Thomas Metzinger, professor of theoretical philosophy at Johannes Gutenberg University, is less convinced. He points instead to the fact that we’re plugging into a world that will be fully owned by someone else. “The actor behind the metaverse, Mark Zuckerberg, is not an actor who is interested in the mental health or mental autonomy of his customers,” says Metzinger. “They just want to shape billions of consumer minds so they raise the profit of the company.”
For Metzinger, in an ideal world the metaverse would be treated as public infrastructure like telephone lines or streets. “It must be freely available to everybody and it cannot be tweaked by market interests,” he continues. Unfortunately, he doesn’t see this happening.
Chalmers too is concerned about the potential corporate takeover of the metaverse. “The hope is that there’ll be many different forms of virtual realities and ways of organising society and virtual worlds,” he says.
It is a large field experiment, we may not be ready for it — or maybe Zuckerberg will create a feeling of meaning
Ultimately, however, he acknowledges that “not everyone will be reflective about this, it’s possible to be, but not everyone will be”. Many social media platforms are just plain addictive, and it’s easy to get caught in endless scrolling on platforms that see us as consumers, not citizens. “It’s a large field experiment,” continues Metzinger. “We may not be ready for it. Maybe Mark Zuckerberg will manage to give you that feeling of meaning.

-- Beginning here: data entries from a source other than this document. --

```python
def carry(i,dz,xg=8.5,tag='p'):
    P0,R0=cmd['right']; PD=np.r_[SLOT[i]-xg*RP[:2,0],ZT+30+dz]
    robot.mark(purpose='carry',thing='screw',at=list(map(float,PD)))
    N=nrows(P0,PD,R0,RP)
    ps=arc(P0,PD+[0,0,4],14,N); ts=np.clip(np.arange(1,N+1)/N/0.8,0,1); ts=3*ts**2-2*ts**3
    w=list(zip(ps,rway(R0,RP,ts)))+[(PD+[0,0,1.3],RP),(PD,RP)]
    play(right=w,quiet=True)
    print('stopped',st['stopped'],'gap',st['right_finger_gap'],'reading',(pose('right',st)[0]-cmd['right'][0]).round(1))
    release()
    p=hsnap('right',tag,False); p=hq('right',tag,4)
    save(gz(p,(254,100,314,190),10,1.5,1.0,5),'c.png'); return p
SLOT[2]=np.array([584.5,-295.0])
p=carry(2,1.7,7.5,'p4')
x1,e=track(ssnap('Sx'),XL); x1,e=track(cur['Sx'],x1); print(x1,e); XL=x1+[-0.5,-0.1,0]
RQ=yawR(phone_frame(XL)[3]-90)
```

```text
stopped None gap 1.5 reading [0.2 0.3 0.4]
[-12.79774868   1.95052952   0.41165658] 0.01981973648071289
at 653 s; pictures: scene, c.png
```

Perhaps you don’t have any real friends, but you have lots of virtual friends. Still, what happens when they take off their headset and they’re just alone in their room on their bed, and suddenly realise that maybe it only looked meaningful?”

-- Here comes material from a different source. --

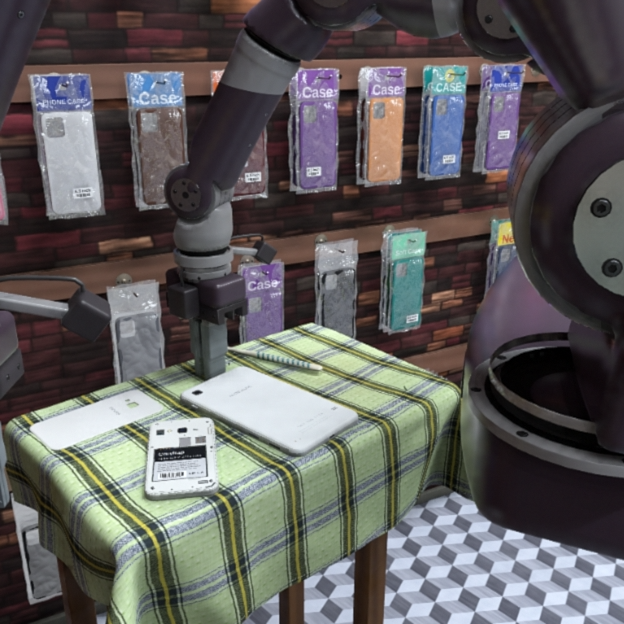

The answer seems to lie in the idea that the virtual world can be given meaning depending on what you do with it. A friendship that is conducted entirely online can feel just as real and meaningful as the friendships cultivated down the pub or around the water-cooler. Then again, many of you would surely be repulsed by the idea of never seeing a loved one in the physical world, even if the metaverse succeeds in fully replicating the sounds, feel and sensation of being right next to them in a virtual world.
Thanks to successive lockdowns, we have a good idea of what it’s like to exist largely online. In fact, it’s probably what’s driving this sci-fi future we’re all scrolling into. We’ve already attended concerts in Fortnite, and although restrictions just lifted, the switch to a more online existence is showing no signs of slowing down. Whether we’re truly ready for it remains to be seen.